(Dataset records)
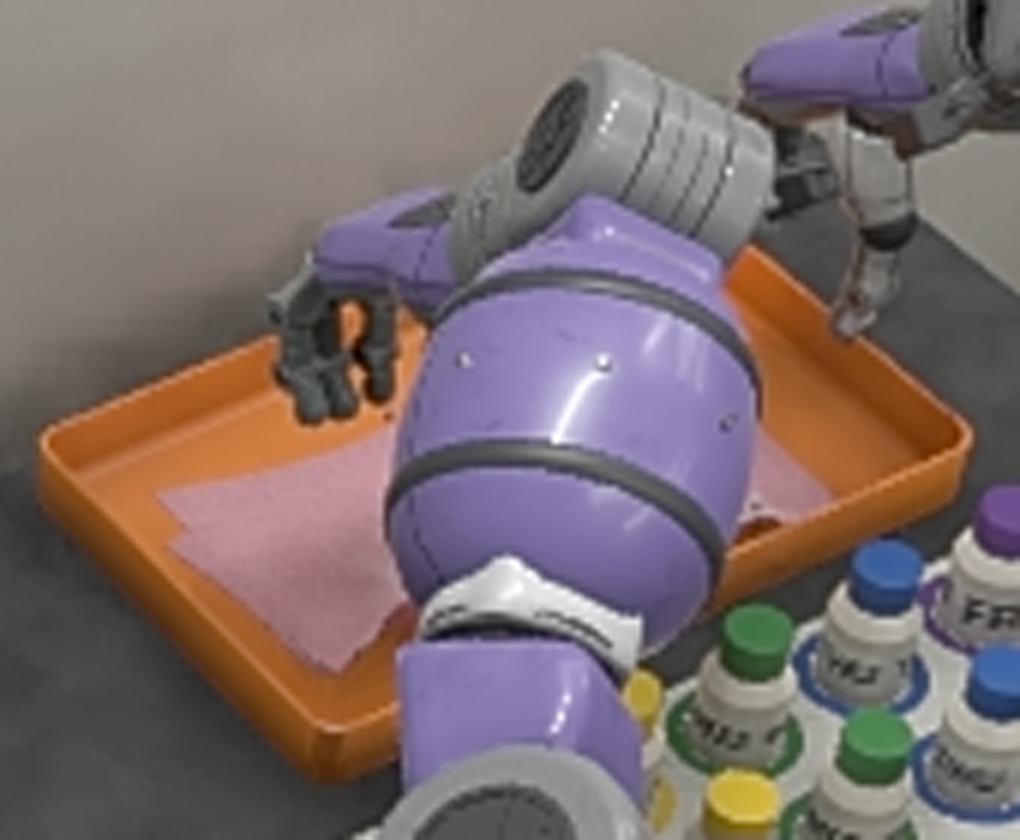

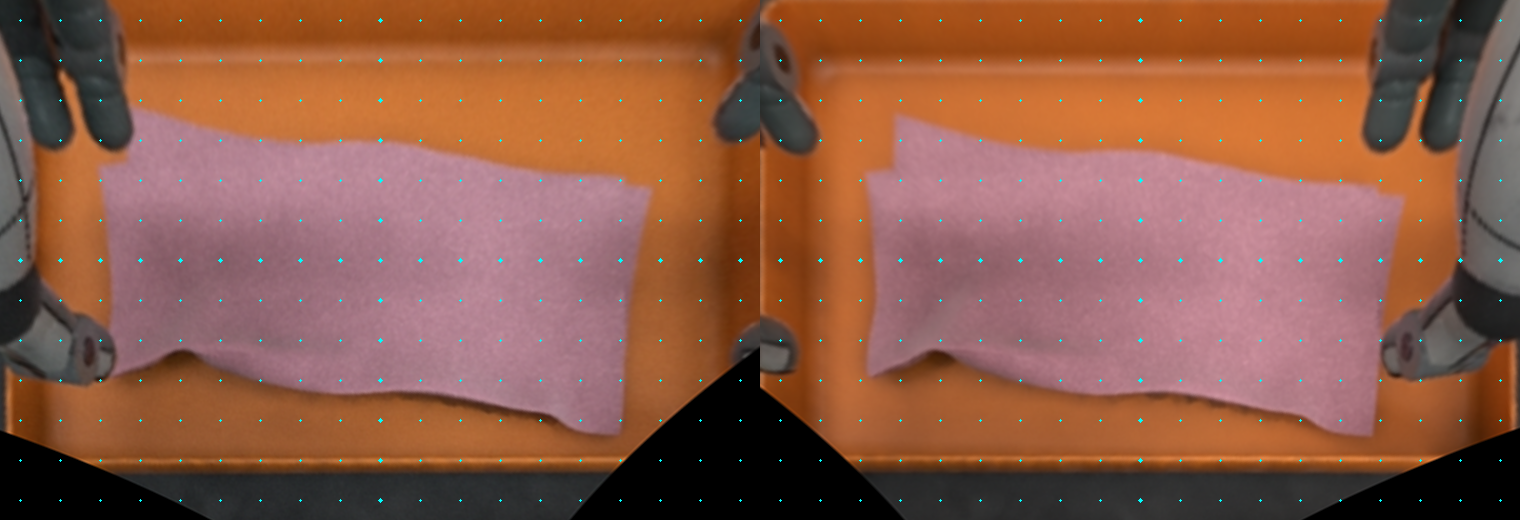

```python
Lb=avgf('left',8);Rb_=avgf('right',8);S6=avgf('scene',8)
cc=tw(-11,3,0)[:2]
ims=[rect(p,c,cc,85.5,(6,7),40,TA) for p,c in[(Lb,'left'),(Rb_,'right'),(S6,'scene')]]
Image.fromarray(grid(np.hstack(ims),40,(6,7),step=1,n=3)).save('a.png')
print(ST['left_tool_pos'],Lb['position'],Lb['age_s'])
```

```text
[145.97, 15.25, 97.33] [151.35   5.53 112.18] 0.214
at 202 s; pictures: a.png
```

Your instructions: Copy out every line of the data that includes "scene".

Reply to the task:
Lb=avgf('left',8);Rb_=avgf('right',8);S6=avgf('scene',8)
ims=[rect(p,c,cc,85.5,(6,7),40,TA) for p,c in[(Lb,'left'),(Rb_,'right'),(S6,'scene')]]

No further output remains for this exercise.